Werkkostenregeling uitgesteld

Staatssecretaris Weekers stelt de verplichte invoering van de werkkostenregeling een jaar uit tot 1 januari 2015. De al ingevoerde overgangsregeling blijft dus een jaar langer van kracht. Jaarlijks mag u kiezen of u hiervan gebruik maakt. Maakt dit uitstel wat uit voor uw besluit om dit jaar gebruik te maken van deze overgangsregeling?

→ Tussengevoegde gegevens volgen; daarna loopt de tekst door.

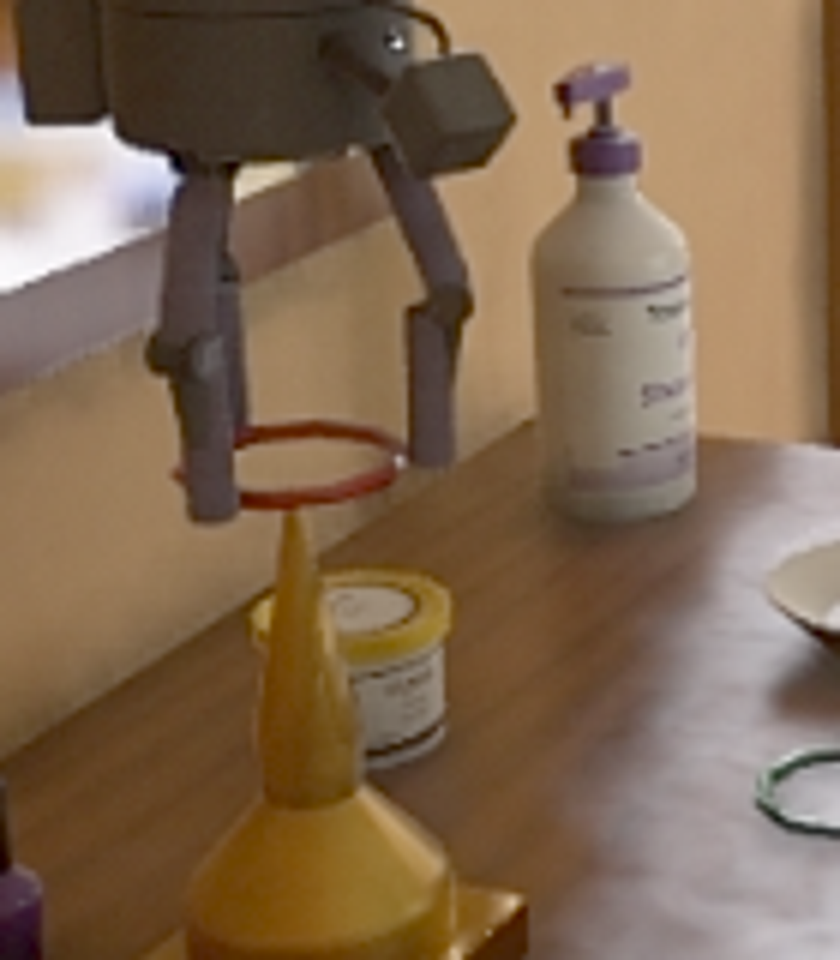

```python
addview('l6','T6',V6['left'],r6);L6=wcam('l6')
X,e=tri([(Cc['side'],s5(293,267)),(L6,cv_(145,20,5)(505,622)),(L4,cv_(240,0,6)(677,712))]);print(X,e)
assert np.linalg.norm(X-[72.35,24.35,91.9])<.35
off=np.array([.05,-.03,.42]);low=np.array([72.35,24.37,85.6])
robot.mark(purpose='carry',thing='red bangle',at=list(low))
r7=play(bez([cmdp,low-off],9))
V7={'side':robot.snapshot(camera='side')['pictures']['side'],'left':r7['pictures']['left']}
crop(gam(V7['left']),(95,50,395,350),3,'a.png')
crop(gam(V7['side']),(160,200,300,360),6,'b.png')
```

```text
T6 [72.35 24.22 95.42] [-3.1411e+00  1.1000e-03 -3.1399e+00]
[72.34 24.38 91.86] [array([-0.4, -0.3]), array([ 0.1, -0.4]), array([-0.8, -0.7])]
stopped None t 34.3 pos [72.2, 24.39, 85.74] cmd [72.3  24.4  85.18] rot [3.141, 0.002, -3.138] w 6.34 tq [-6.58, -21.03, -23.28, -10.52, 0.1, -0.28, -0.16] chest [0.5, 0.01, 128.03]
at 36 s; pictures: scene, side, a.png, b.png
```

Uit diverse berichten van werkgeversorganisaties en adviseurs blijkt dat veel kleinere werkgevers nog niet op de hoogte zijn van gevolgen van de WKR-regeling of dat de WKR voor hen onvoordelig uitpakt. Toch maken relatief veel cliënten al gebruik van de WKR. Met wat aanpassingen van administratie en arbeidsvoorwaarden kan deze regeling namelijk best voordelig uitpakken.

Nadelen
Uiteraard kent de WKR een aantal ingewikkelde regelingen. Zo zijn de vergoeding voor het gebruik van de eigen mobiele telefoon, de fiets van de zaak en bedrijfsfeesten anders dan in de overgangsregeling. Bovendien vergt een overstap naar de WKR (of terug) wel aanpassingen in uw grootboek administratie. Daaruit moet blijken hoe de personeelskosten zich verhouden tot het fiscaal loon volgens de salarisadministratie.

Voordelen
Aan de andere kant is er met wat creativiteit veel mogelijk. De bedoeling is natuurlijk dat uw werknemers er niet slechter van worden en dat u goedkoper uit bent. Of dat zo is, hangt onder meer af van ‘de vrije bestedingsruimte’ voor onbelaste vergoedingen en verstrekkingen, die de WKR naast een aantal gerichte vrijstellingen en nihil waarderingen kent. Deze vrije ruimte bedraagt voor 2013 1,5 procent van het fiscaal loon. In de vrije ruimte vallen de meeste douceurtjes aan werknemers. Bij overschrijding van de vrije ruimte betaalt u als werkgever 80 procent belasting over het bedrag van de overschrijding in de vorm van eindheffing.

John Boer, specialist loonheffingen bij Grant Thornton: “Soms kan het juist voordelig zijn bepaalde beloningen aan te wijzen in de vrije ruimte. Zolang die niet tot het vast overeengekomen salaris behoren, kan het voordelig zijn bepaalde bonussen netto toe te kennen en dan ‘slechts’ 80 procent af te dragen in plaats van maximaal 108,33 procent als de vergoeding wordt gebruteerd”.